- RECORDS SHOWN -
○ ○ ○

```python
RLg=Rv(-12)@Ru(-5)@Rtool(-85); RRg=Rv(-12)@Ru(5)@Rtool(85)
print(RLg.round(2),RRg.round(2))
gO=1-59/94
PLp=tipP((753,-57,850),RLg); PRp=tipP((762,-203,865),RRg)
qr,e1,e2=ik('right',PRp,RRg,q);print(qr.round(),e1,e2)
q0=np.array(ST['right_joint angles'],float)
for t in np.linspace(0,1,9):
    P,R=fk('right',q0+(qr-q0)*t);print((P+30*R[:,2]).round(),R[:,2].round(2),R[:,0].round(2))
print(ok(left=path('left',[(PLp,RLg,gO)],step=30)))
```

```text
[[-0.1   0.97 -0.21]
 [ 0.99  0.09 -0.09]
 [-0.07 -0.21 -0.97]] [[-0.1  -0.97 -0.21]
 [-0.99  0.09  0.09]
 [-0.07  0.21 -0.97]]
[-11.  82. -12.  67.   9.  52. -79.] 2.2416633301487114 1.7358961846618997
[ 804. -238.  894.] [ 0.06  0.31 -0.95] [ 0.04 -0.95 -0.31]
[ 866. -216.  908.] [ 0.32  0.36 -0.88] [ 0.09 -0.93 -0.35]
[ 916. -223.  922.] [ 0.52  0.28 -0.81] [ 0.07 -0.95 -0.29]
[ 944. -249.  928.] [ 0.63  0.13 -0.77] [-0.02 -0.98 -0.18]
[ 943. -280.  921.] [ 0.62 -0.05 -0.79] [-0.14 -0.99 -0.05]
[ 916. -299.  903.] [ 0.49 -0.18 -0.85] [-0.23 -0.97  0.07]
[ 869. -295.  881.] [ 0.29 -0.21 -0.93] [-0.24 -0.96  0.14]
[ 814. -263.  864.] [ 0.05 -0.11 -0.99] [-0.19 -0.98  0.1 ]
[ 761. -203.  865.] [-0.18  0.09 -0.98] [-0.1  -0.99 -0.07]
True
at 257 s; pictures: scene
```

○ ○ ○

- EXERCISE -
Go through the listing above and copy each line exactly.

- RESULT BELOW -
```python
RLg=Rv(-12)@Ru(-5)@Rtool(-85); RRg=Rv(-12)@Ru(5)@Rtool(85)
print(RLg.round(2),RRg.round(2))
gO=1-59/94
PLp=tipP((753,-57,850),RLg); PRp=tipP((762,-203,865),RRg)
qr,e1,e2=ik('right',PRp,RRg,q);print(qr.round(),e1,e2)
q0=np.array(ST['right_joint angles'],float)
for t in np.linspace(0,1,9):
    P,R=fk('right',q0+(qr-q0)*t);print((P+30*R[:,2]).round(),R[:,2].round(2),R[:,0].round(2))
print(ok(left=path('left',[(PLp,RLg,gO)],step=30)))
```

```text
[[-0.1   0.97 -0.21]
 [ 0.99  0.09 -0.09]
 [-0.07 -0.21 -0.97]] [[-0.1  -0.97 -0.21]
 [-0.99  0.09  0.09]
 [-0.07  0.21 -0.97]]
[-11.  82. -12.  67.   9.  52. -79.] 2.2416633301487114 1.7358961846618997
[ 804. -238.  894.] [ 0.06  0.31 -0.95] [ 0.04 -0.95 -0.31]
[ 866. -216.  908.] [ 0.32  0.36 -0.88] [ 0.09 -0.93 -0.35]
[ 916. -223.  922.] [ 0.52  0.28 -0.81] [ 0.07 -0.95 -0.29]
[ 944. -249.  928.] [ 0.63  0.13 -0.77] [-0.02 -0.98 -0.18]
[ 943. -280.  921.] [ 0.62 -0.05 -0.79] [-0.14 -0.99 -0.05]
[ 916. -299.  903.] [ 0.49 -0.18 -0.85] [-0.23 -0.97  0.07]
[ 869. -295.  881.] [ 0.29 -0.21 -0.93] [-0.24 -0.96  0.14]
[ 814. -263.  864.] [ 0.05 -0.11 -0.99] [-0.19 -0.98  0.1 ]
[ 761. -203.  865.] [-0.18  0.09 -0.98] [-0.1  -0.99 -0.07]
True
at 257 s; pictures: scene
```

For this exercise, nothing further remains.